(696g) Integrating Mechanistic Modeling with Economic Analysis for End-to-End Bioprocess Design and Development

The fast-growing field of biotechnology is at the cusp of a transformative leap where speed, economics, sustainability, and accessibility play essential roles. Therefore, early integration of mechanistic modeling with process/facility models is critical to evaluating and optimizing the economic and environmental impact of the manufactured product. This is essential for the holistic design and development of bioprocesses early in development, where there is the maximum potential to impact on cost and environmental outcomes.

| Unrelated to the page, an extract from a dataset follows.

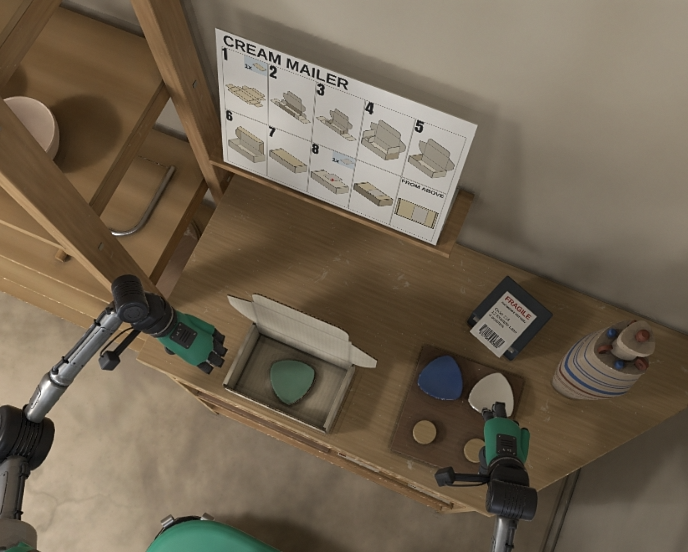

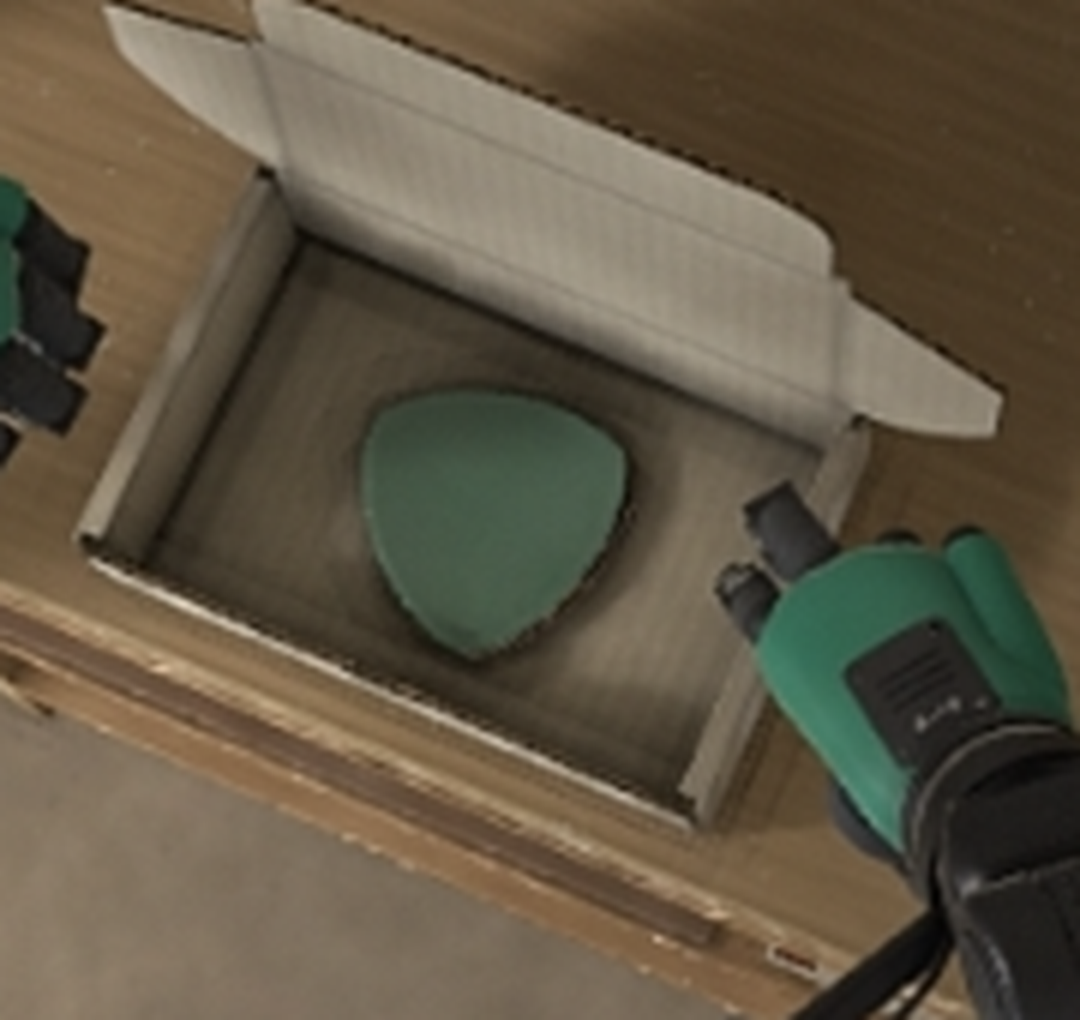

This interdisciplinary approach marries the quantitative precision of mechanistic models, which elucidate the complex biological, chemical, and physical phenomena underlying bioprocesses, with the strategic foresight of economic analysis to assess cost, feasibility, sustainability, and risk. By embedding economic and sustainability considerations directly into the bioprocess design phase, this novel methodology enables the simultaneous optimization of both the technical, environmental, and financial aspects of therapeutic manufacturing. It facilitates the identification of cost-effective, scalable, and sustainable bioprocessing routes right from conception, thus significantly reducing development time, resources, and the risk of late-stage failures.

This presentation elucidates this integration's principles by showcasing its application through case studies that integrate mechanistic models for cell culture, harvest, and capture steps with cost and sustainability analysis within the BioSolve environment. Through multi-objective Bayesian optimization, we can identify the best solution space that minimizes cost and environmental impact, thereby providing insights into tradeoffs regarding cost and sustainability.

Integrating mechanistic and whole process models provides analysis that accelerates the path from lab to patients. It promises to enhance the viability and impact of biotechnological innovations in addressing global therapeutic challenges.